O problema da sociedade e do aprendizado que se passa desde cedo é a romantização dos relacionamentos abusivos, tanto amorosos como familiares. Essa ideia de que família é tudo que a gente tem é uma construção social. “Porque no momento em que você resolve quebrar essa corrente do relacionamento abusivo, as pessoas vão te questionar, irão colocar em dúvida a sua decisão. E isso é doloroso demais, porque você está lidando com seus sentimentos e o sentimento de outra pessoa”, reflete Gisele.

A ideia que aprendemos desde cedo é de que nossos pais cuidam de nós e depois cuidamos deles. O problema é que muitas vezes o tratamento e as exigências de afeto são possessivas. A sogra tem ciúmes da nora, acha defeito em tudo. Complica tudo. Porque tem medo de que o filho “esqueça” ela. Ou as chantagens são como “você prefere seu pai do que eu”. Quando se trata de família a ideia deveria ser de que não existe um medidor de amor. Não é uma disputa para ver quem é o melhor ou o pior.

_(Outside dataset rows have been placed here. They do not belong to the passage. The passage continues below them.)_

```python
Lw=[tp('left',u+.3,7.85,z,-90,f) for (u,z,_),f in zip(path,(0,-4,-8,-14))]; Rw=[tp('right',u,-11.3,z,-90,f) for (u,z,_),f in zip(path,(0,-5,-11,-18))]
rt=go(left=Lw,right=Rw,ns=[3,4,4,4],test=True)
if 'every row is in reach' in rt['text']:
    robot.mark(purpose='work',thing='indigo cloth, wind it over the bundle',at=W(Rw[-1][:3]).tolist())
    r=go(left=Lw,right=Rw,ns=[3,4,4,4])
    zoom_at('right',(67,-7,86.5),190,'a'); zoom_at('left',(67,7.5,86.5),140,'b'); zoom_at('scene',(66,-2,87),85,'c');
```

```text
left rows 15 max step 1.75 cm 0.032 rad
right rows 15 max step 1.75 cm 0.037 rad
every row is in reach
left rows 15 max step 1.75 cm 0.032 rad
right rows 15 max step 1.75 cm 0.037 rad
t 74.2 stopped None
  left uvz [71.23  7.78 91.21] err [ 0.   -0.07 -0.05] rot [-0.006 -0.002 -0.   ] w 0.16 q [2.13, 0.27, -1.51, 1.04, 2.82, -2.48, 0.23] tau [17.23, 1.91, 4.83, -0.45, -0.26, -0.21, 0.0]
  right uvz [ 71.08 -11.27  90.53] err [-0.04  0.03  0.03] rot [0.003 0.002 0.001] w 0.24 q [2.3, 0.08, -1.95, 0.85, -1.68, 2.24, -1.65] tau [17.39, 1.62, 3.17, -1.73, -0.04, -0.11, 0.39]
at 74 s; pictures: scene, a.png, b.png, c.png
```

G.S*, 15 anos, acredita que não falar sobre o assunto é melhor, já que muitas pessoas dizem que é coisa de adolescente que os pais ficam no pé. A mãe às vezes tem momentos de raiva e geralmente nesses momentos ele acaba sendo o único presente em casa. “Ela diz que a culpa é minha por tudo que acontece. Que eu deveria escolher ela do que meu pai. Às vezes fala que minha obrigação é contar tudo que ouço meu pai falar para ela. E eu sei que da mesma forma que não falo para ele sobre as coisas dela, não falarei para ela”.

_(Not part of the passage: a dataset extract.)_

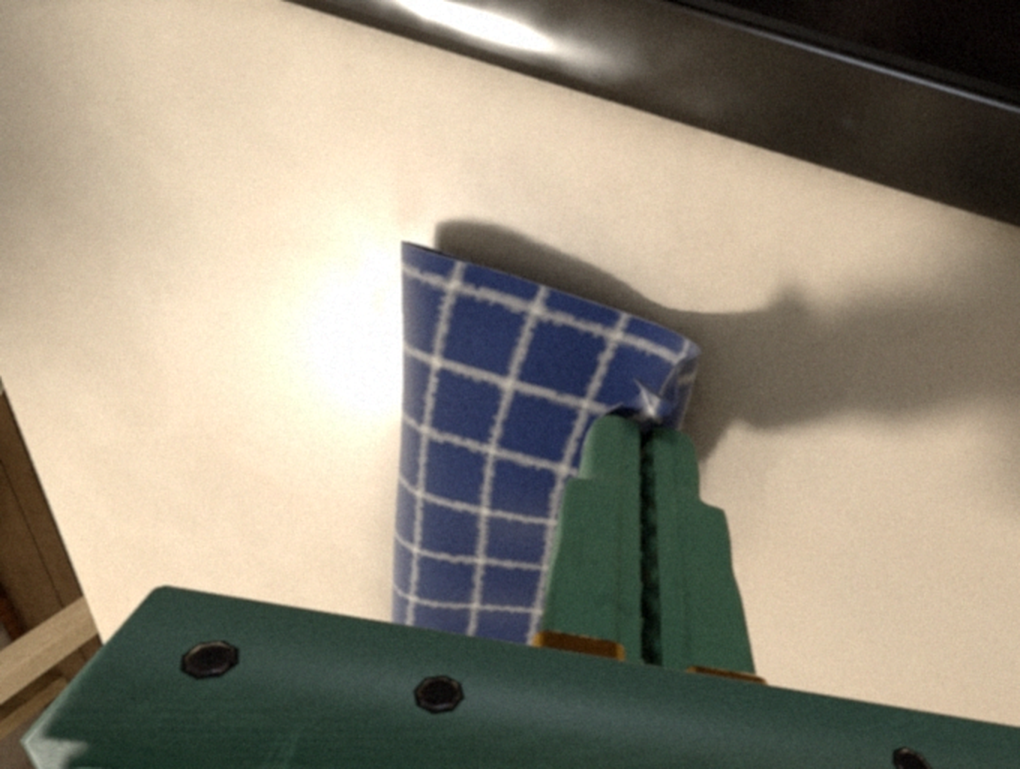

A cobrança em relação a trabalhar está presente sempre. Ele explica que, infelizmente, por conta da idade, não aceitam empregá-lo, nem nas lavações eles estão aceitando direito. Então, o que acaba fazendo é entregar panfletos. “Não é muito, mas ajuda quando eu quero ir comer algo com meus amigos, ou comprar algo”. Em muitas situações, como brigas entre os pais, ele se sente desconfortável porque de alguma forma acaba sempre caindo algo sobre ele. “Ela acaba sempre achando um jeito de fazer chantagem emocional. Parece coisa boba, nem sei se chega a ser um relacionamento abusivo, mas as vezes me sinto sufocado”.

Indicação de Leitura: Eu, minha mãe e nosso relacionamento abusivo

Indicação de filme: As virgens Suicidas.

*Fonte solicitou que não fosse divulgado o nome.